Uma das experiências mais bem sucedidas do momento é a da rádio Jovem Pan. Parte da programação esportiva da emissora é transmitida (com som e vídeo) para o canal Jovem Pan Esportes. A página tem cerca de 3,4 milhões de seguidores e 1,6 bilhão de visualizações desde 2015 (período da criação do canal).

Wanderley Nogueira, jornalista e diretor de esportes da rádio Jovem Pan, cita que a “ida para internet” causou espanto, mas foi bem sucedida. “Faz vários anos, a Jovem Pan começou a transmitir as narrações como imagem dos locutores. Foi um "espanto" para todo mundo naquele momento. O tempo passou e esse recurso é seguido por emissoras de todo o país”, afirma.

Ele acredita que, independentemente da plataforma, o conteúdo é que vai prevalecer. “O rádio - junto com TV/Internet/Streaming - vai continuar levando informação, opinando, prestando serviços, oferecendo entretenimento e fazendo transmissões esportivas emocionantes”, diz.

A opinião é corroborada por pesquisadores. Márcio Guerra acredita que, mesmo com novas formas de se consumir conteúdo, o rádio e seu estilo vão continuar cativando pessoas. “A migração de alguns conteúdos para o YouTube é a prova de que as pessoas continuam admirando a linguagem e o estilo radiofônico.
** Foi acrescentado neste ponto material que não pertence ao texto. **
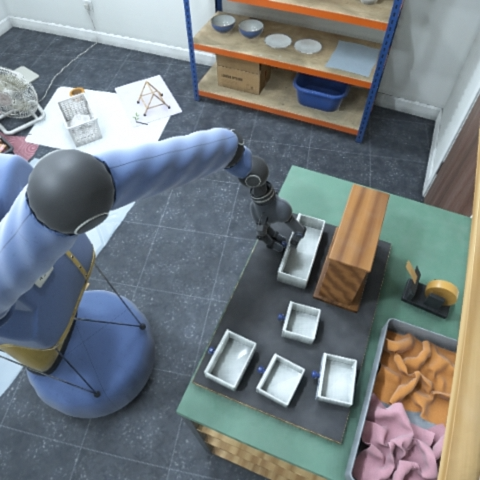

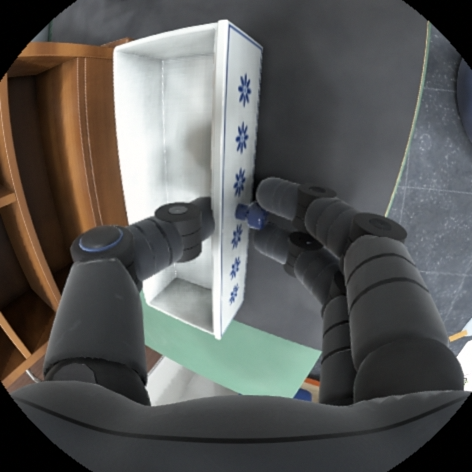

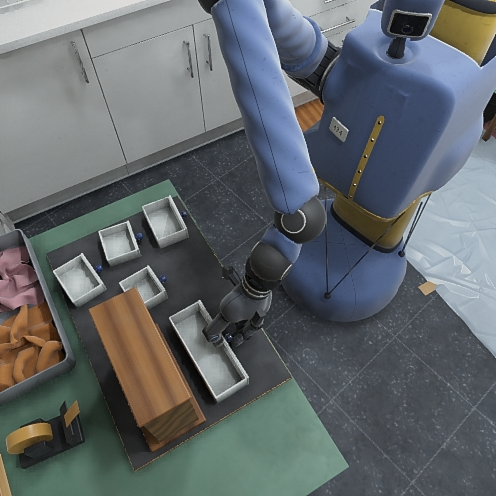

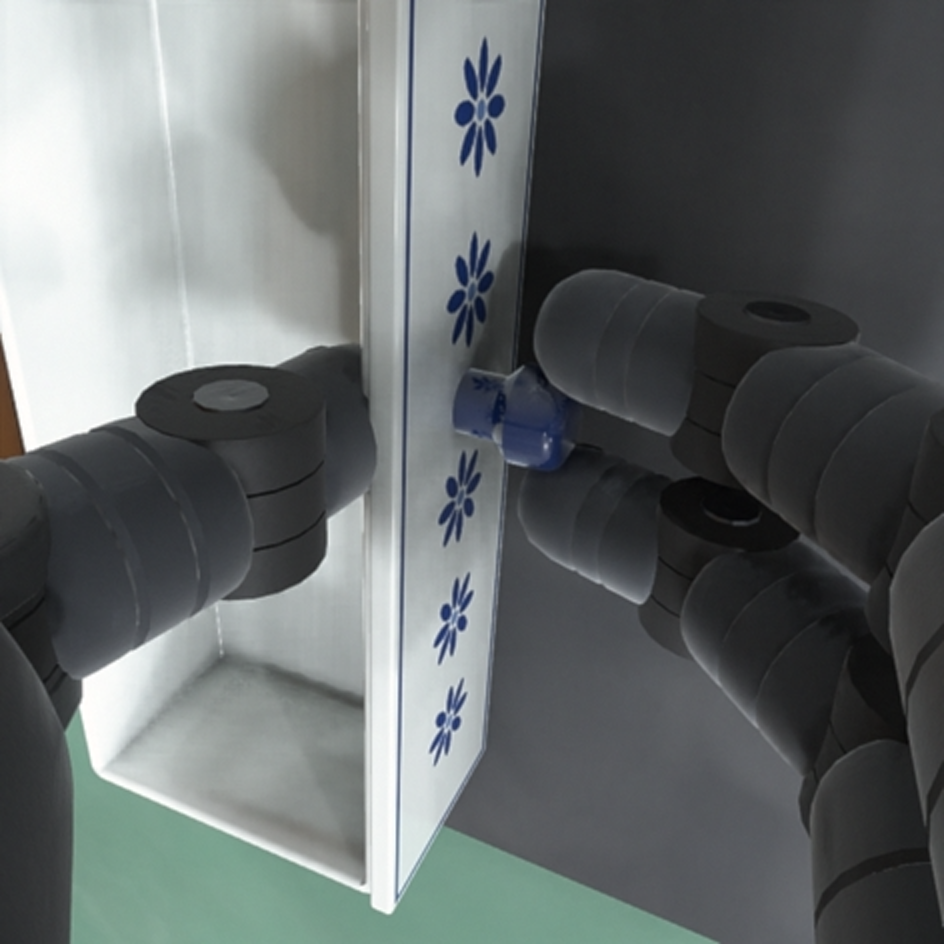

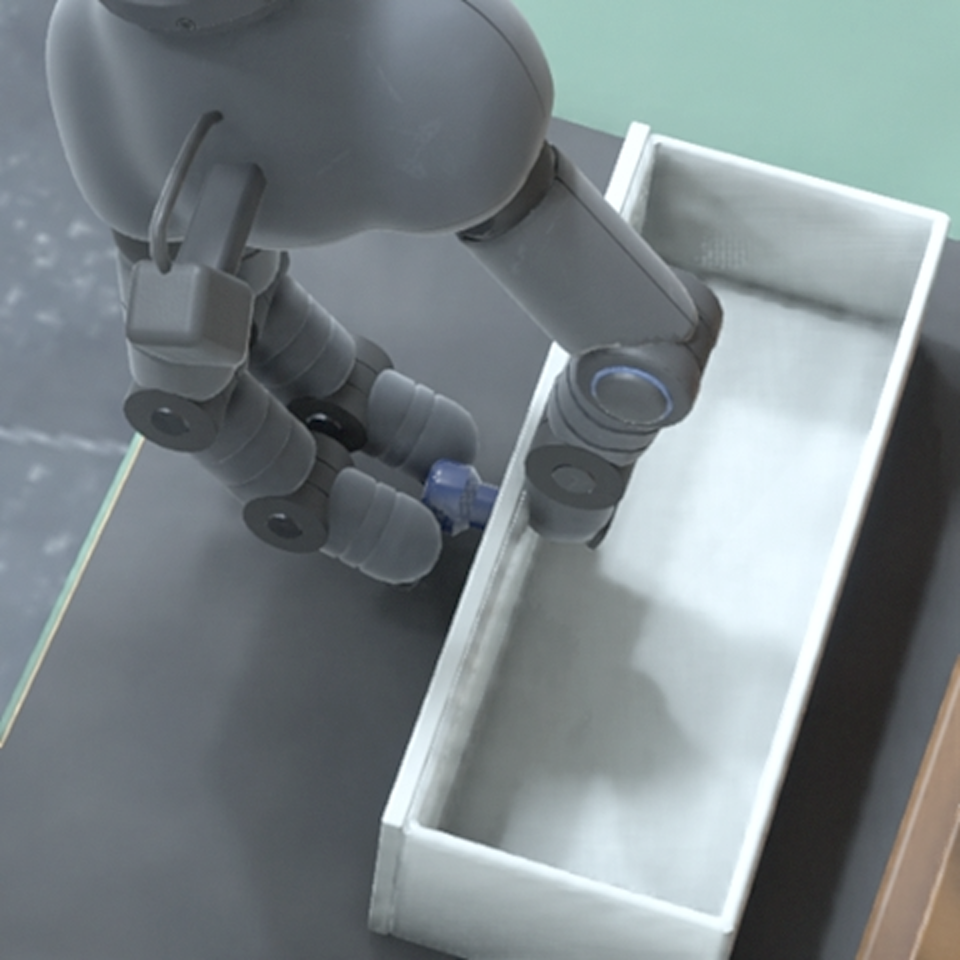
A internet é uma complementariedade e sinal que o rádio continua explorando novos espaços”.

“Mesmo com o rádio perdendo espaço para a TV ou internet, está longe de morrer. A rádio está tentando se adaptar a essas novas demandas de um público que tem outros hábitos e formas de acessar e consumir o futebol. O rádio vai se reinventando e aí vai se caminhando a história da comunicação esportiva”, aponta Leda Maria da Costa. 

Nesta nova fase, até os bordões estão sendo reinventados. Edson Mauro, por exemplo, "adaptou" a "caixinha" de seu bordão: "Hoje, a frase que narro está atualizada para "olho na telinha, áudio na caixinha... do tablet e do celular", conta.